When completed, it will bring about 600 Sony employees now working in Westwood and elsewhere in Los Angeles back to the campus.


The project, which was approved earlier this year by the Culver City City Council, comes with cost estimates in the millions of dollars.


“In the 1990s we developed a long range plan for the lot, and this is the first specific step in that direction,” said Sony spokesman Jim Kennedy. “We may add more (buildings) in the future, but with the space constraints of the lot it’s now more a matter of renovating.”


The project’s main purpose is to consolidate Sony’s office space.
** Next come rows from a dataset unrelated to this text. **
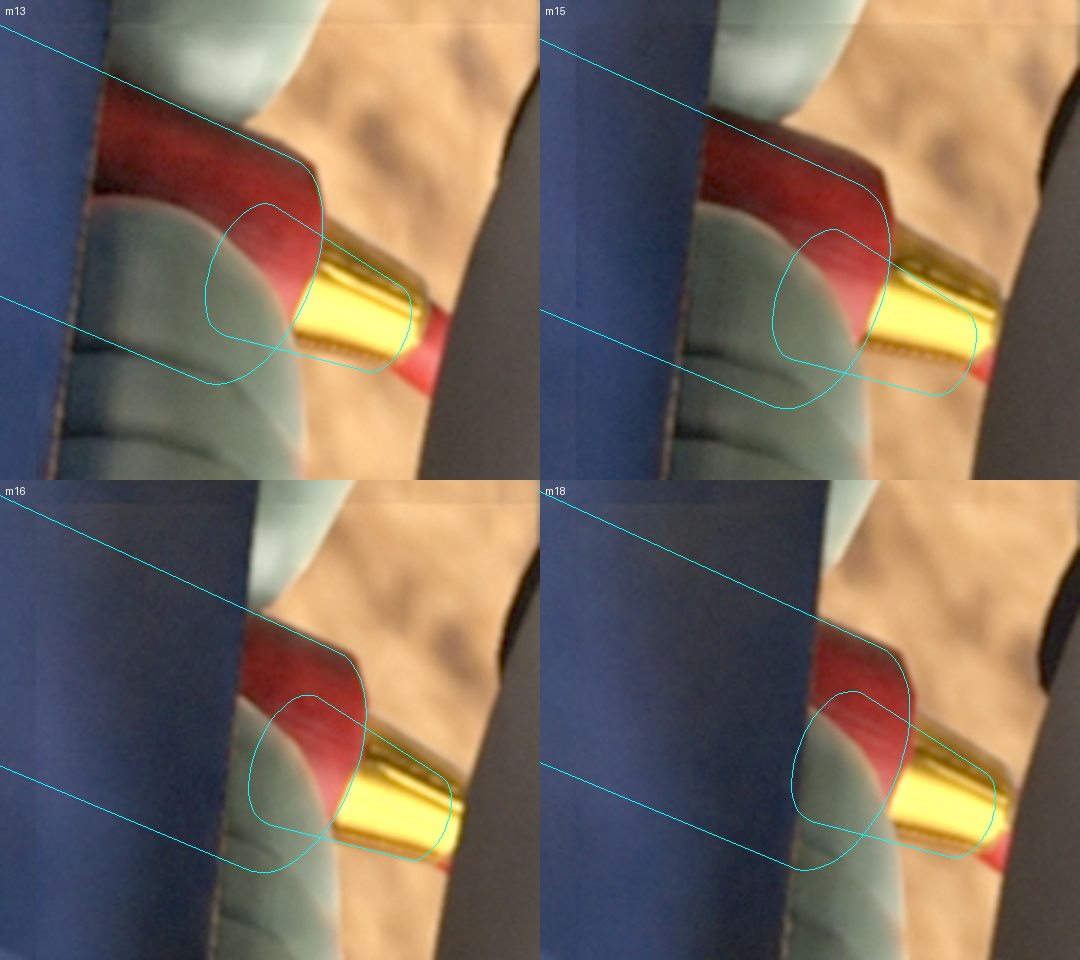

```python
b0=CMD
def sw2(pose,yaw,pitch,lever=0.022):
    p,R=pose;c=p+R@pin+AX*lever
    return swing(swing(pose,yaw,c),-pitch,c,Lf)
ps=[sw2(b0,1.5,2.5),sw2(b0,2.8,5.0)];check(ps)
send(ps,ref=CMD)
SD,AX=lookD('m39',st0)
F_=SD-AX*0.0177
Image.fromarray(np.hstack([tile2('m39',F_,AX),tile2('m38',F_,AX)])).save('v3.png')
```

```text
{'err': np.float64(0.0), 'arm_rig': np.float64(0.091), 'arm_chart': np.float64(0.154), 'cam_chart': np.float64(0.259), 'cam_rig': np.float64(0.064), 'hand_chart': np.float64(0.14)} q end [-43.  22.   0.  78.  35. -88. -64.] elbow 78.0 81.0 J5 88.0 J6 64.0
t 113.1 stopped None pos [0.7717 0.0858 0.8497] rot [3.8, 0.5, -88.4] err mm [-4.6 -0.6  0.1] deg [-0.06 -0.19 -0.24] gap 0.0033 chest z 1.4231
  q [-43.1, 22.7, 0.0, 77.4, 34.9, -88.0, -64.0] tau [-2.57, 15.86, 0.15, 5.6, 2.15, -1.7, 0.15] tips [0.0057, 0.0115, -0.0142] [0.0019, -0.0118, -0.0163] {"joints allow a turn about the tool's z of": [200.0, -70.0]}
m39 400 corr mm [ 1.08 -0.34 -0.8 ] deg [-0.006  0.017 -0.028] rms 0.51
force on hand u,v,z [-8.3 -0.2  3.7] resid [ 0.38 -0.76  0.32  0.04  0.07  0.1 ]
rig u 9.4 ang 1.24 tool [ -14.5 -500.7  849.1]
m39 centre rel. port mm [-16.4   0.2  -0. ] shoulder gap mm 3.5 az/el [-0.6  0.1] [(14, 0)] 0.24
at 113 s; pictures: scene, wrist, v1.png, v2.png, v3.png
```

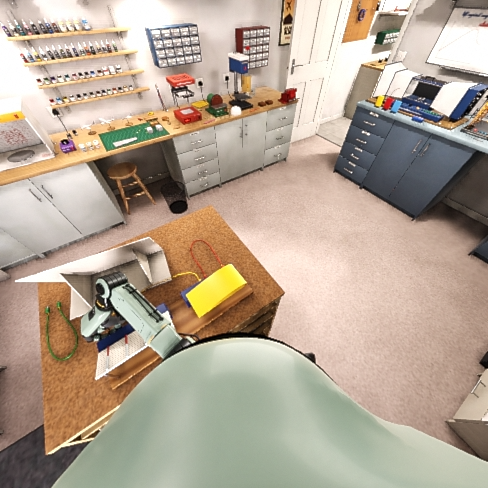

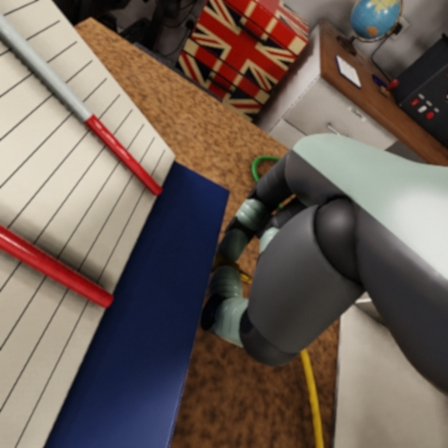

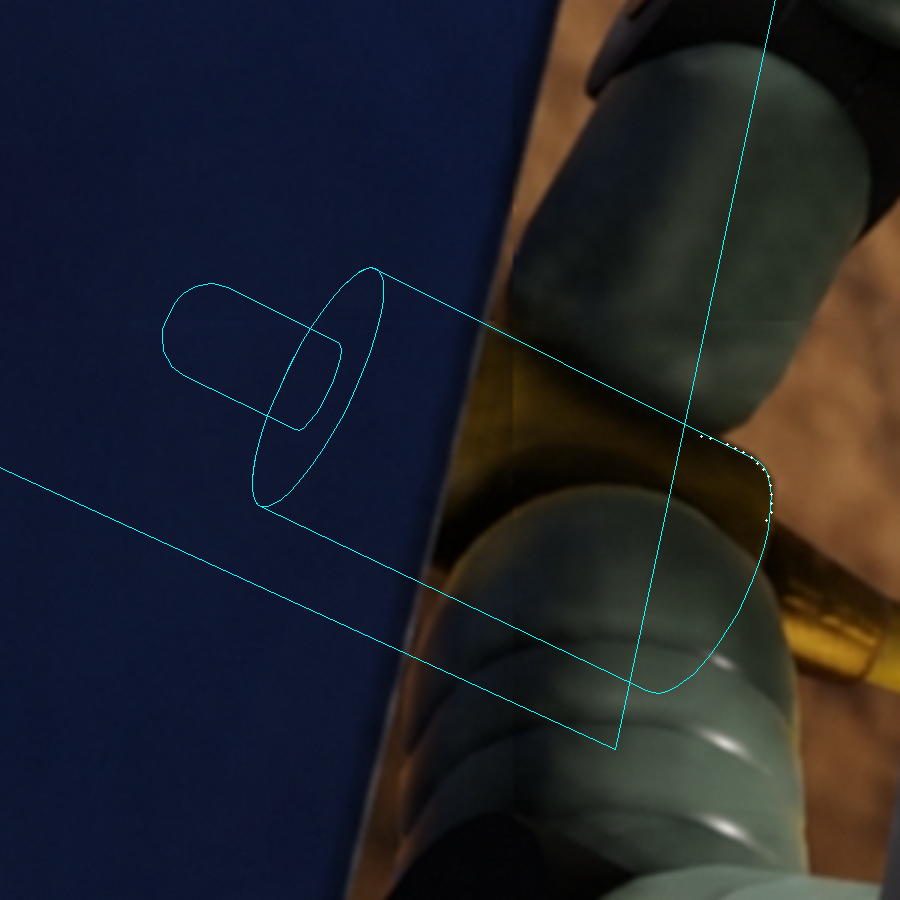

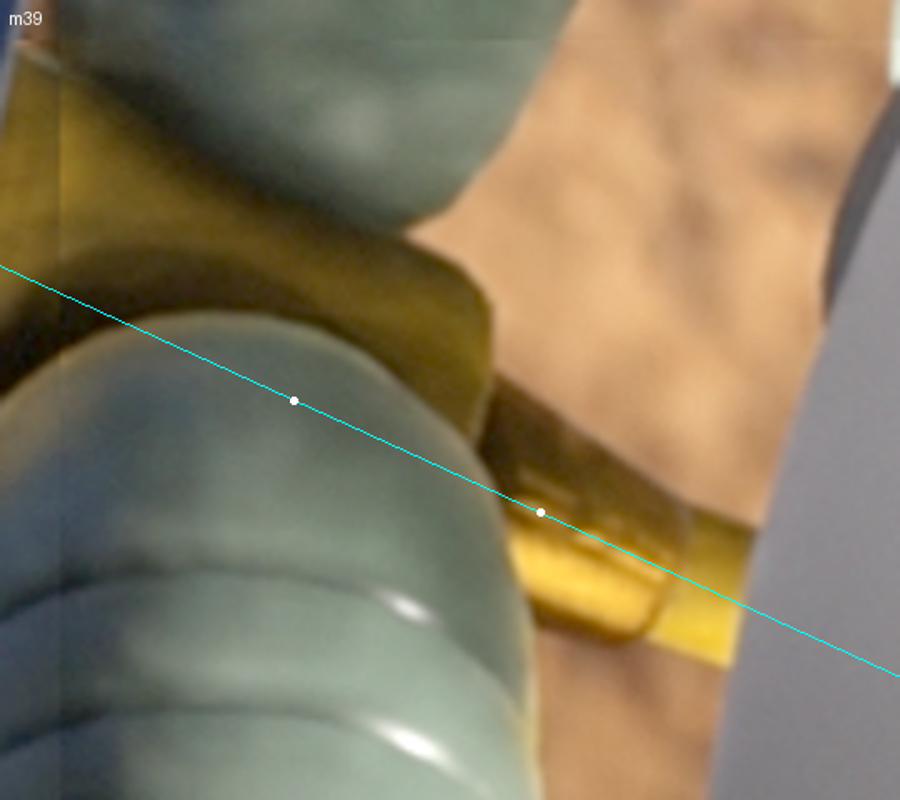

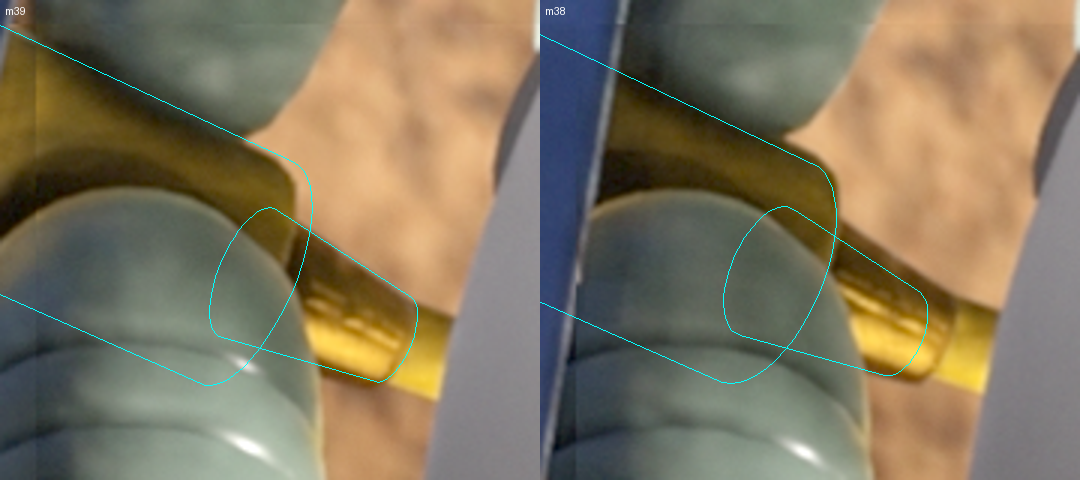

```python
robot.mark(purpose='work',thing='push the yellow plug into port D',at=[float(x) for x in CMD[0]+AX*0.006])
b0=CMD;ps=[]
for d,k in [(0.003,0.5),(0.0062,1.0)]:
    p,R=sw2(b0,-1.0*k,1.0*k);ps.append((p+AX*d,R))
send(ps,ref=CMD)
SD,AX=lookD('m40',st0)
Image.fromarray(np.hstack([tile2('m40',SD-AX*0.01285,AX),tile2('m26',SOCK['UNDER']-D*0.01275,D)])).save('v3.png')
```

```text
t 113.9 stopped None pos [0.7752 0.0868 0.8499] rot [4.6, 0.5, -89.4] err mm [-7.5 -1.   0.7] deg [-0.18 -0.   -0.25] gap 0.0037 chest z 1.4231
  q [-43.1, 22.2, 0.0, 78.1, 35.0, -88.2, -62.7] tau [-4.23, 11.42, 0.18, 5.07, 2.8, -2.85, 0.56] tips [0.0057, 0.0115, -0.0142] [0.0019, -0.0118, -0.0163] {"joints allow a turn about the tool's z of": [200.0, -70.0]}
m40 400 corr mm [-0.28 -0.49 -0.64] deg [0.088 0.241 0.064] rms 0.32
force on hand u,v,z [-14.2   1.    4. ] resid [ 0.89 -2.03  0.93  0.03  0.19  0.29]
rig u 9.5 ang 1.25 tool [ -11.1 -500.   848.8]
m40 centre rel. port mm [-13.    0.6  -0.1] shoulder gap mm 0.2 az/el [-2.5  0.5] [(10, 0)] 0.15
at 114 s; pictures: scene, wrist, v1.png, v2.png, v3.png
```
The 125,000-square-foot Fourth Avenue building will be the new home of Sony Pictures Television and the 96,000-square-foot Culver building will serve as Sony Pictures Television International’s headquarters. About 600 employees from the domestic and international television divisions will be moving into the offices. The architectural firm Gensler and the Georgetown Group are designing the buildings.


The project includes an employee commons that is approximately 44,500 square feet in size, as well as a new 1,000-vehicle parking lot, with preferred parking reserved for low-emission and fuel-efficient vehicles. Construction is to be completed by the summer of 2009.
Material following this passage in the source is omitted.